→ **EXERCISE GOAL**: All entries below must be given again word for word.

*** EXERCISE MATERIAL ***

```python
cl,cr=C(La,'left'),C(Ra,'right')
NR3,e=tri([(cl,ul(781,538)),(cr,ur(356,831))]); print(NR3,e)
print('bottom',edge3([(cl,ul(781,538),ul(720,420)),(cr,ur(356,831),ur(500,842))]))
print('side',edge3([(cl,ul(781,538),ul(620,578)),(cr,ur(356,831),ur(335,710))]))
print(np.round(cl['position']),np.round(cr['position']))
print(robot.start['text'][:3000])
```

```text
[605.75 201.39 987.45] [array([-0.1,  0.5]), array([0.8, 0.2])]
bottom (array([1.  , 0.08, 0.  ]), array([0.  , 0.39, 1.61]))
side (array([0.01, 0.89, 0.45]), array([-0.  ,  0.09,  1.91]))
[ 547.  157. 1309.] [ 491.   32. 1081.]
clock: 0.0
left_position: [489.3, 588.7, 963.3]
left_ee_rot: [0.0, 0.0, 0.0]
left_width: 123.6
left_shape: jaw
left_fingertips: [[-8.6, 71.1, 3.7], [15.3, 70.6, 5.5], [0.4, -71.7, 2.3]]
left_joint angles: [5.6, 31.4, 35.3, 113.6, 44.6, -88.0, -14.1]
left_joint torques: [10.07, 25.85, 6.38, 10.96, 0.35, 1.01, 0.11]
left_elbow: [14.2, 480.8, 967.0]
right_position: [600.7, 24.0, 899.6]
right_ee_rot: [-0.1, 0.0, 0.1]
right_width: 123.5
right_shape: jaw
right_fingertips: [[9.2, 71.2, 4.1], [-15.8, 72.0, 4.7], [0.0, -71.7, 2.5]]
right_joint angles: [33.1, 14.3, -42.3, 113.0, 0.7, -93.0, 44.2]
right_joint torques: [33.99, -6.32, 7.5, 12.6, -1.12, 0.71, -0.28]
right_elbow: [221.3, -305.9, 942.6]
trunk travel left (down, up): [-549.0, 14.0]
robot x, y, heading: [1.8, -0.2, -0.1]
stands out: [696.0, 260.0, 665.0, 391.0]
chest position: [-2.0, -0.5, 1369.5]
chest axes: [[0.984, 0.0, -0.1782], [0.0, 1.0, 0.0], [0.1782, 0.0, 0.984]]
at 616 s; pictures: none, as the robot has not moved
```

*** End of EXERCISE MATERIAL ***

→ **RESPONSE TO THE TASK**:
```python
cl,cr=C(La,'left'),C(Ra,'right')
NR3,e=tri([(cl,ul(781,538)),(cr,ur(356,831))]); print(NR3,e)
print('bottom',edge3([(cl,ul(781,538),ul(720,420)),(cr,ur(356,831),ur(500,842))]))
print('side',edge3([(cl,ul(781,538),ul(620,578)),(cr,ur(356,831),ur(335,710))]))
print(np.round(cl['position']),np.round(cr['position']))
print(robot.start['text'][:3000])
```

```text
[605.75 201.39 987.45] [array([-0.1,  0.5]), array([0.8, 0.2])]
bottom (array([1.  , 0.08, 0.  ]), array([0.  , 0.39, 1.61]))
side (array([0.01, 0.89, 0.45]), array([-0.  ,  0.09,  1.91]))
[ 547.  157. 1309.] [ 491.   32. 1081.]
clock: 0.0
left_position: [489.3, 588.7, 963.3]
left_ee_rot: [0.0, 0.0, 0.0]
left_width: 123.6
left_shape: jaw
left_fingertips: [[-8.6, 71.1, 3.7], [15.3, 70.6, 5.5], [0.4, -71.7, 2.3]]
left_joint angles: [5.6, 31.4, 35.3, 113.6, 44.6, -88.0, -14.1]
left_joint torques: [10.07, 25.85, 6.38, 10.96, 0.35, 1.01, 0.11]
left_elbow: [14.2, 480.8, 967.0]
right_position: [600.7, 24.0, 899.6]
right_ee_rot: [-0.1, 0.0, 0.1]
right_width: 123.5
right_shape: jaw
right_fingertips: [[9.2, 71.2, 4.1], [-15.8, 72.0, 4.7], [0.0, -71.7, 2.5]]
right_joint angles: [33.1, 14.3, -42.3, 113.0, 0.7, -93.0, 44.2]
right_joint torques: [33.99, -6.32, 7.5, 12.6, -1.12, 0.71, -0.28]
right_elbow: [221.3, -305.9, 942.6]
trunk travel left (down, up): [-549.0, 14.0]
robot x, y, heading: [1.8, -0.2, -0.1]
stands out: [696.0, 260.0, 665.0, 391.0]
chest position: [-2.0, -0.5, 1369.5]
chest axes: [[0.984, 0.0, -0.1782], [0.0, 1.0, 0.0], [0.1782, 0.0, 0.984]]
at 616 s; pictures: none, as the robot has not moved
```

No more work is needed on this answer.